Why does a supplier say yes, and then another MOQ appears at order time?

Where the client started

Garment quotes were in and the pre-sale was planned. Only at color confirmation did it surface that custom-dyeing the specified nylon interlock required far more fabric than 540 garments consume. The factory's fix — “buy the extra fabric and keep it for later” — meant locking cash into a color the market hadn't validated yet.

SEAMDANCE's read

This isn't solved by squeezing the dye house's minimum. Whether leftover fabric is genuinely reusable depends on shade drift, storage, future style consumption and how customers respond to the color. We built three comparable routes: use a close stock shade; share one dye lot across the three styles plus an added bike short with steadier sell-through; or keep the custom color and assign part of the fabric to a next-season style that could be confirmed early.

The real trade-offs

Stock color was fastest but visibly off the brand. Adding shorts raised fabric utilization but added an SKU. Carrying fabric across seasons kept the color but meant accepting storage and future lot-difference management. The client chose one shared dye lot across the three original styles — unifying bra lining, binding and shell into one color system — and dropped one low-priority size-color combination.

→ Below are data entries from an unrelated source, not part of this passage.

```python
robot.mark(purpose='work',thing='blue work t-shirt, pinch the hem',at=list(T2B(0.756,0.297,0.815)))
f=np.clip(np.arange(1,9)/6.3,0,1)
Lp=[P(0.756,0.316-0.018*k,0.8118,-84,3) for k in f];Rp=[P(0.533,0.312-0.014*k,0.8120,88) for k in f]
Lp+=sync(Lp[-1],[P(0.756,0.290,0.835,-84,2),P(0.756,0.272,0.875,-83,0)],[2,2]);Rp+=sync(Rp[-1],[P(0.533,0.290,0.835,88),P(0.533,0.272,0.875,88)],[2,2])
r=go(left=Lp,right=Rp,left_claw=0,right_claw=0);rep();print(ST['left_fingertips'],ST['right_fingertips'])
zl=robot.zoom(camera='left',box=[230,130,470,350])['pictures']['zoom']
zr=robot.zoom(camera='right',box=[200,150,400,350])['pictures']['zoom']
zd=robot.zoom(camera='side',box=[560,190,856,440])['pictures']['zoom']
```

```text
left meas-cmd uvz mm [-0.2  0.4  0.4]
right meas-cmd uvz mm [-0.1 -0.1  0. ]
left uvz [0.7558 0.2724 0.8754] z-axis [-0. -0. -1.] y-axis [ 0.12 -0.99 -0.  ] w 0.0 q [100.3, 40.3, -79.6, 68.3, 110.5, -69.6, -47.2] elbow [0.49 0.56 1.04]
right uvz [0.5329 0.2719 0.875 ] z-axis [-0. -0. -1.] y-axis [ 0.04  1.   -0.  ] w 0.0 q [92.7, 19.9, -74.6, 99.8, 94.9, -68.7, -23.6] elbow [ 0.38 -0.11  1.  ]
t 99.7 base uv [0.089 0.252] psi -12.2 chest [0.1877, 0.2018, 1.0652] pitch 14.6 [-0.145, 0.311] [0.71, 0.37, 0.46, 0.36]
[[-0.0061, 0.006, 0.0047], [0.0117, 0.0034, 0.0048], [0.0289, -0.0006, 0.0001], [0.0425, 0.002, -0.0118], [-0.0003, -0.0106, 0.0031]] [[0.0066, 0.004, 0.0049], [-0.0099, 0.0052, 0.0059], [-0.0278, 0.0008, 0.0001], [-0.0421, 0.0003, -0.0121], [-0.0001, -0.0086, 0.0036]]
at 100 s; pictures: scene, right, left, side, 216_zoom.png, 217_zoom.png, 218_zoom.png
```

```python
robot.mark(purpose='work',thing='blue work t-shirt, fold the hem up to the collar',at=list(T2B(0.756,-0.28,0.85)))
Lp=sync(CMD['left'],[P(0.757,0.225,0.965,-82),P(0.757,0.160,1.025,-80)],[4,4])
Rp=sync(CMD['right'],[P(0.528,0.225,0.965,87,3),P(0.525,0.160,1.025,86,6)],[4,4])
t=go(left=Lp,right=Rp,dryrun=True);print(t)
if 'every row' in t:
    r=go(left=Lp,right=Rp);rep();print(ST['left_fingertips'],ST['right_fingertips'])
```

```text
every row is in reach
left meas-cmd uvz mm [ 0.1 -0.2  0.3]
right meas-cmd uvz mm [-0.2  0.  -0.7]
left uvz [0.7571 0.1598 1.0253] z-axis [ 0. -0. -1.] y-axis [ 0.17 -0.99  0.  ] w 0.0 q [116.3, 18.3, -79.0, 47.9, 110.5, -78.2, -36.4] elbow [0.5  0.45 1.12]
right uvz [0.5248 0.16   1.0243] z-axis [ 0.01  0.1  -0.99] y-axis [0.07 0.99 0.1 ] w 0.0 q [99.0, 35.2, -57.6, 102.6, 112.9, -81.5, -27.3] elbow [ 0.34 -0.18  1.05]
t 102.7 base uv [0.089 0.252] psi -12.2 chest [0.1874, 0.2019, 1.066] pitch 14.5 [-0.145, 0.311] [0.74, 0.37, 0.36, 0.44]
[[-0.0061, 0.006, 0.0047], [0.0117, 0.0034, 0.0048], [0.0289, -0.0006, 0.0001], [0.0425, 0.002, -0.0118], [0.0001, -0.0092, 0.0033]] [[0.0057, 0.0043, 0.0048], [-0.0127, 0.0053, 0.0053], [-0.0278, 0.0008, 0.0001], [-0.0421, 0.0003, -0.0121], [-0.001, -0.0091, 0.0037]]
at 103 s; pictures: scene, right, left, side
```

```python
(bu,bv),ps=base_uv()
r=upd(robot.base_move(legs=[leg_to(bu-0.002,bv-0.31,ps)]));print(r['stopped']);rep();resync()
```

Color took two lab dips: the first pulled yellow in daylight, the second landed. Before bulk dyeing we required the approved dip and lot number to be kept on record, so a reorder never turns into hunting for “roughly the same green” from a screen value.

Reference outcome

No pile of purposeless leftover fabric, no last-minute settling for an off-brand stock shade — and a client who now reads the relationship between garment quantity, dye quantity and SKU planning before committing, not after.